The very first issue of Playboy magazine featured an illustrated article of the Dorsey Brothers . “Hef’s” first “Sweetheart of the Month” was none other than Marilyn Monroe. We get plenty of the same glitz, glamour, girls, and movie stars in Playboy Swings, but the core focus of the book is on the music.
The initial Playboy Jazz Festival took place at Chicago Stadium on August 7th-9th in 1959. Yes, it was a 3 day festival then. The original choice for the event was rejected by Soldier Field and Stockyards Arena, reportedly due to pressures from the Catholic Church.
The lineup was a who’s who of jazz.

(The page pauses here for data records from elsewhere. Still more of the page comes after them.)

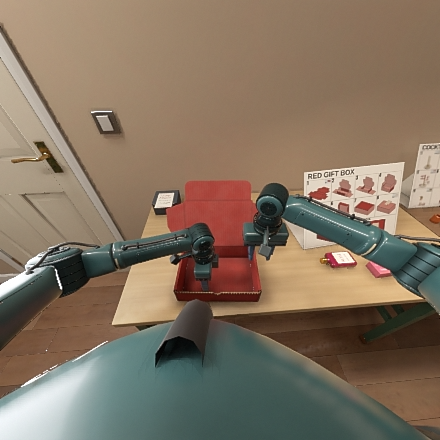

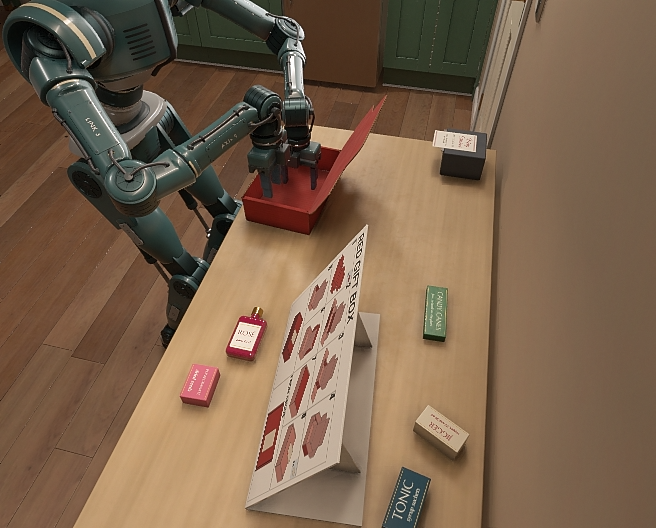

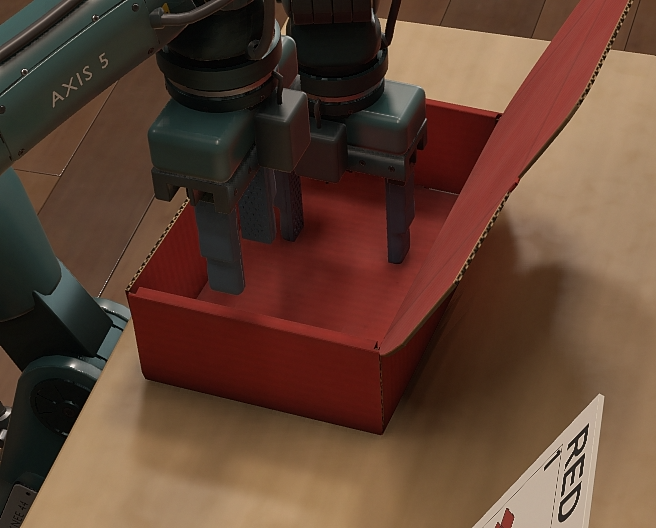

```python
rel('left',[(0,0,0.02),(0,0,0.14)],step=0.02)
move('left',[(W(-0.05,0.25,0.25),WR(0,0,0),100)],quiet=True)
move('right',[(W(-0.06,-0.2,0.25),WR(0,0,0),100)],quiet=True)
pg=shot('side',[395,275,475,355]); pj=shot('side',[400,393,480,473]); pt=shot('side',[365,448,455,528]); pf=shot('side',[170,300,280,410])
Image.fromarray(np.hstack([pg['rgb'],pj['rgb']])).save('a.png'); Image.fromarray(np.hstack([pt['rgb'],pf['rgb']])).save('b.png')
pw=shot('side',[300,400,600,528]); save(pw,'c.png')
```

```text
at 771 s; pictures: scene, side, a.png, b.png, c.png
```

It included such pioneers as Count Basie And His Orchestra, The Dave Brubeck Quartet, Dizzy Gillespie, Kai Winding, Julian “Cannonball” Adderley’s Quintet, Miles Davis, Jim Hall, Oscar Peterson and His Trio featuring Ray Brown and Ed Thigpen, Louis Armstrong with Ella Fitzgerald, Coleman Hawkins, Cab Calloway, Sonny Rollins, Red Nichols, Duke Ellington, and Jack Teagarden.
One of the most poignant moments of the book is a humble Sonny Rollins’ loving account of Playboy’s first Jazz Festival. George Wein, Founder of The Newport Jazz Festival, contributes a fascinating introduction to the book. He helped to organize the second Playboy Jazz Festival at The Hollywood Bowl along with Darlene Chan. There was a twenty year lapse between the first and second Playboy Jazz Festivals when it moved to The Hollywood Bowl in 1979, where it still resides each year to this day.

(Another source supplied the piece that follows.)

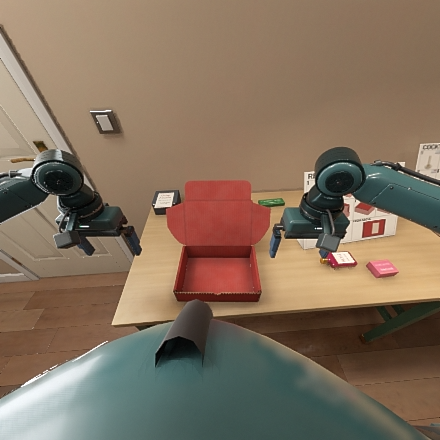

What makes this book so wonderful is the way Farmer’s vividly descriptive language takes the reader back on a journey through a time and place populated by the rich and the famous. It brings to life not just the original Playboy Jazz Festivals, but the whole scene: the Playboy Clubs, “Lanie’s Room” (Lanie Kazan’s designated Playboy Room at The Los Angeles Club), Playboy After Dark, and through all of Hefner’s passionate business ventures and relationships.
There are terrific photos of “Hef” with Louis Armstrong and Ella Fitzgerald, plus one of Sarah Vaughan surrounded by two Playboy Bunnies in 1961. Many of the frequent patrons of the Playboy Clubs were movie stars who truly cared about the music and the culture. Hugh Hefner was at the helm, steering the ship as the times changed, having a blast and sometimes struggling through it all.
Playboy Swings: How Hugh Hefner and Playboy Changed the Face Of Music is not only informative and thought provoking, but it’s also a true labor of love by Patty Farmer. It’s essential reading for jazz and history buffs alike.